Esta no parece ser aún la situación a la que se ve arrastrado estos días el país. Sin embargo, es aconsejable rememorar las lecciones del pasado para que nuestros jóvenes asambleístas no caigan en la ligereza de someter sus decisiones a la voluntad pasajera de otro poder. Nadie asegura que al régimen actual le vaya a suceder otro igualmente intencionado, socialista, revolucionario. Desde el momento en que hay sectores pensantes y representativos de la sociedad que están en desacuerdo con aspectos puntuales de los nuevos proyectos legales, sobre todo en materia de comunicación y de educación superior, es ineludible obligación de la Asamblea armonizar las expectativas ciudadanas con aquellas que exige un buen gobierno, sin dar pábulo a veladas intenciones centralizadoras y punitivas de los círculos del poder.
Afortunadamente, hasta el momento de escribir estas líneas, aún hay en la Asamblea mentes lúcidas que no cederán a la tentación de sujetar el destino de la comunicación y el de la educación superior a la arbitrariedad del control gubernamental. Tampoco permitirán que temas tan trascendentales se sujeten a criterios simplistas que pueden operar momentáneamente en otro ámbito, como aquello de velar por la seguridad ciudadana mediante restricciones, prohibiciones y escuadrones especiales.

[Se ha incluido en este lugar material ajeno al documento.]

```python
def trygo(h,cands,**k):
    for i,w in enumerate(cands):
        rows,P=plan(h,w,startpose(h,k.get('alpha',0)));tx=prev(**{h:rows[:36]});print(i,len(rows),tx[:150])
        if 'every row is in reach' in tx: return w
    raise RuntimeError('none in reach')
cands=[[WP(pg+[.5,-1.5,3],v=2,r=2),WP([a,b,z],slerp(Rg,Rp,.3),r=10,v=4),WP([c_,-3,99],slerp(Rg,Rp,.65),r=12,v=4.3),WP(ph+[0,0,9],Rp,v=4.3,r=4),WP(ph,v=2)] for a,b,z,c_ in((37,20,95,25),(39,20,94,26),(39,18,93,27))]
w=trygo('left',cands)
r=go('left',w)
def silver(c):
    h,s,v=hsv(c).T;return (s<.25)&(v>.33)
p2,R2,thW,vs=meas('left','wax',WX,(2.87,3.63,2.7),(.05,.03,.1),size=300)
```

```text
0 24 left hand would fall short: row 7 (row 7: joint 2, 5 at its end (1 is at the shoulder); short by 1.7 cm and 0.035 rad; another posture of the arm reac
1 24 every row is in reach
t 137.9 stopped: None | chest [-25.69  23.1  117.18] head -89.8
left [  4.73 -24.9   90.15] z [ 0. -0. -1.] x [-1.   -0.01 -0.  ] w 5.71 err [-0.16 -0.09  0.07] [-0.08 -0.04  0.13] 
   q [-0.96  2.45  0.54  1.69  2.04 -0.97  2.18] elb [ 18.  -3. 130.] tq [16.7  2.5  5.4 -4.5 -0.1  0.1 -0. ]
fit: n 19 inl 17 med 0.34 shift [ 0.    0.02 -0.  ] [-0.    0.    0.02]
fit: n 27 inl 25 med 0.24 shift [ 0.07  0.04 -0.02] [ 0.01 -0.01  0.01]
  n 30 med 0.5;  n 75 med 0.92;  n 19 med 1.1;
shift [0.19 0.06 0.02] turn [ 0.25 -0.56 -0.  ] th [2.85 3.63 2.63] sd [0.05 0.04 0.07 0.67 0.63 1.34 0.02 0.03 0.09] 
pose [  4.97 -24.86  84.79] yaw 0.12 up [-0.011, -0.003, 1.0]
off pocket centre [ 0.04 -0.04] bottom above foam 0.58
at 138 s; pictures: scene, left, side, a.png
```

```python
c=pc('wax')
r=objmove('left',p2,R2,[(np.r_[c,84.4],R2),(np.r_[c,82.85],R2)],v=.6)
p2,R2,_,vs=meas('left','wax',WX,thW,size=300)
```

Si el criterio que alientan dichos proyectos fuera el de uniformar la marcha de los ciudadanos, estarían por demás entre nosotros los medios de comunicación no oficiales y estaría por demás la Universidad. Y si en el ámbito de la comunicación el propósito fuera eminentemente punitivo, tampoco se vería la necesidad de una nueva ley, puesto que la experiencia reciente muestra que con la ya existente es posible sancionar a un medio o encausar a un periodista, y hasta se puede, mediante la propaganda oficial –que también entra en la esfera de la comunicación-, irrumpir sin pruebas de veracidad en las transmisiones del mundial de fútbol.